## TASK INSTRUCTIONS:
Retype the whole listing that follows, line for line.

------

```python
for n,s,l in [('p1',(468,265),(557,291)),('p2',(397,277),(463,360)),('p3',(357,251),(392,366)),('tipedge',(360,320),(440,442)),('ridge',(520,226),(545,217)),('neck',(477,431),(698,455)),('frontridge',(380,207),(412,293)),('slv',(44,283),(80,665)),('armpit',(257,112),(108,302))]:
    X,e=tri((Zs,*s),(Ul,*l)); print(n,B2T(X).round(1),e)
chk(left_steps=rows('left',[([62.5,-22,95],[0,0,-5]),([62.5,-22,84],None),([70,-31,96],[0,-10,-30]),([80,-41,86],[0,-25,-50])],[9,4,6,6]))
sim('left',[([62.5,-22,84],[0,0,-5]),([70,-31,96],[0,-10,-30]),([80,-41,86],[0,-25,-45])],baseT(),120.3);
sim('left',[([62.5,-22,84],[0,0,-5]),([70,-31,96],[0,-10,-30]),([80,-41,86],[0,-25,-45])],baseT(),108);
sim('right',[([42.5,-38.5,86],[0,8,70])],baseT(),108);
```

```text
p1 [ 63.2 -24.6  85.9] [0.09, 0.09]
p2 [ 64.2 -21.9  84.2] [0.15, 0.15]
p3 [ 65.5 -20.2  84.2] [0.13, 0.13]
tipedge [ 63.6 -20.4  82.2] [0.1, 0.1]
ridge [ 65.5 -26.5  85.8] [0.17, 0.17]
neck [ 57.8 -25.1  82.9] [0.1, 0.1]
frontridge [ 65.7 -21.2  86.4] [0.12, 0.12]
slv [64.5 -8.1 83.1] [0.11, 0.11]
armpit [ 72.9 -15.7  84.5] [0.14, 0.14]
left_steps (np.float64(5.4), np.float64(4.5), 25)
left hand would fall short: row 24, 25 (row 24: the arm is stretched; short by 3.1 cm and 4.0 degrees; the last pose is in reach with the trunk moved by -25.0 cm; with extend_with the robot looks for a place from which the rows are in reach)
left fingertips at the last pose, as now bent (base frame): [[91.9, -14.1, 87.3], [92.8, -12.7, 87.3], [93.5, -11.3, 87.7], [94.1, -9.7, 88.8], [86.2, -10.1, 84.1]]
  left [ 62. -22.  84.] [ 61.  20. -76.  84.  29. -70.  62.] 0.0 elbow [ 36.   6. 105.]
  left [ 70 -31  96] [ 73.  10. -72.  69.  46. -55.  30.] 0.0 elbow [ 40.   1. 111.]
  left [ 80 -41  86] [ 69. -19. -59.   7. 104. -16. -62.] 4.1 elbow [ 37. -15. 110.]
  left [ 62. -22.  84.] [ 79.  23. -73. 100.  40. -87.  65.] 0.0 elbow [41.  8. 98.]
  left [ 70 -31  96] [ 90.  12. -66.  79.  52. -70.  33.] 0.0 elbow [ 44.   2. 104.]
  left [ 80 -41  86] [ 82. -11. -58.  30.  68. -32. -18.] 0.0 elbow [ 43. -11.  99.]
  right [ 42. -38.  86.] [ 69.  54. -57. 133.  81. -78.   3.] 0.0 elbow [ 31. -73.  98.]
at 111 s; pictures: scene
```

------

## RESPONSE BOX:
```python
for n,s,l in [('p1',(468,265),(557,291)),('p2',(397,277),(463,360)),('p3',(357,251),(392,366)),('tipedge',(360,320),(440,442)),('ridge',(520,226),(545,217)),('neck',(477,431),(698,455)),('frontridge',(380,207),(412,293)),('slv',(44,283),(80,665)),('armpit',(257,112),(108,302))]:
    X,e=tri((Zs,*s),(Ul,*l)); print(n,B2T(X).round(1),e)
chk(left_steps=rows('left',[([62.5,-22,95],[0,0,-5]),([62.5,-22,84],None),([70,-31,96],[0,-10,-30]),([80,-41,86],[0,-25,-50])],[9,4,6,6]))
sim('left',[([62.5,-22,84],[0,0,-5]),([70,-31,96],[0,-10,-30]),([80,-41,86],[0,-25,-45])],baseT(),120.3);
sim('left',[([62.5,-22,84],[0,0,-5]),([70,-31,96],[0,-10,-30]),([80,-41,86],[0,-25,-45])],baseT(),108);
sim('right',[([42.5,-38.5,86],[0,8,70])],baseT(),108);
```

```text
p1 [ 63.2 -24.6  85.9] [0.09, 0.09]
p2 [ 64.2 -21.9  84.2] [0.15, 0.15]
p3 [ 65.5 -20.2  84.2] [0.13, 0.13]
tipedge [ 63.6 -20.4  82.2] [0.1, 0.1]
ridge [ 65.5 -26.5  85.8] [0.17, 0.17]
neck [ 57.8 -25.1  82.9] [0.1, 0.1]
frontridge [ 65.7 -21.2  86.4] [0.12, 0.12]
slv [64.5 -8.1 83.1] [0.11, 0.11]
armpit [ 72.9 -15.7  84.5] [0.14, 0.14]
left_steps (np.float64(5.4), np.float64(4.5), 25)
left hand would fall short: row 24, 25 (row 24: the arm is stretched; short by 3.1 cm and 4.0 degrees; the last pose is in reach with the trunk moved by -25.0 cm; with extend_with the robot looks for a place from which the rows are in reach)
left fingertips at the last pose, as now bent (base frame): [[91.9, -14.1, 87.3], [92.8, -12.7, 87.3], [93.5, -11.3, 87.7], [94.1, -9.7, 88.8], [86.2, -10.1, 84.1]]
  left [ 62. -22.  84.] [ 61.  20. -76.  84.  29. -70.  62.] 0.0 elbow [ 36.   6. 105.]
  left [ 70 -31  96] [ 73.  10. -72.  69.  46. -55.  30.] 0.0 elbow [ 40.   1. 111.]
  left [ 80 -41  86] [ 69. -19. -59.   7. 104. -16. -62.] 4.1 elbow [ 37. -15. 110.]
  left [ 62. -22.  84.] [ 79.  23. -73. 100.  40. -87.  65.] 0.0 elbow [41.  8. 98.]
  left [ 70 -31  96] [ 90.  12. -66.  79.  52. -70.  33.] 0.0 elbow [ 44.   2. 104.]
  left [ 80 -41  86] [ 82. -11. -58.  30.  68. -32. -18.] 0.0 elbow [ 43. -11.  99.]
  right [ 42. -38.  86.] [ 69.  54. -57. 133.  81. -78.   3.] 0.0 elbow [ 31. -73.  98.]
at 111 s; pictures: scene
```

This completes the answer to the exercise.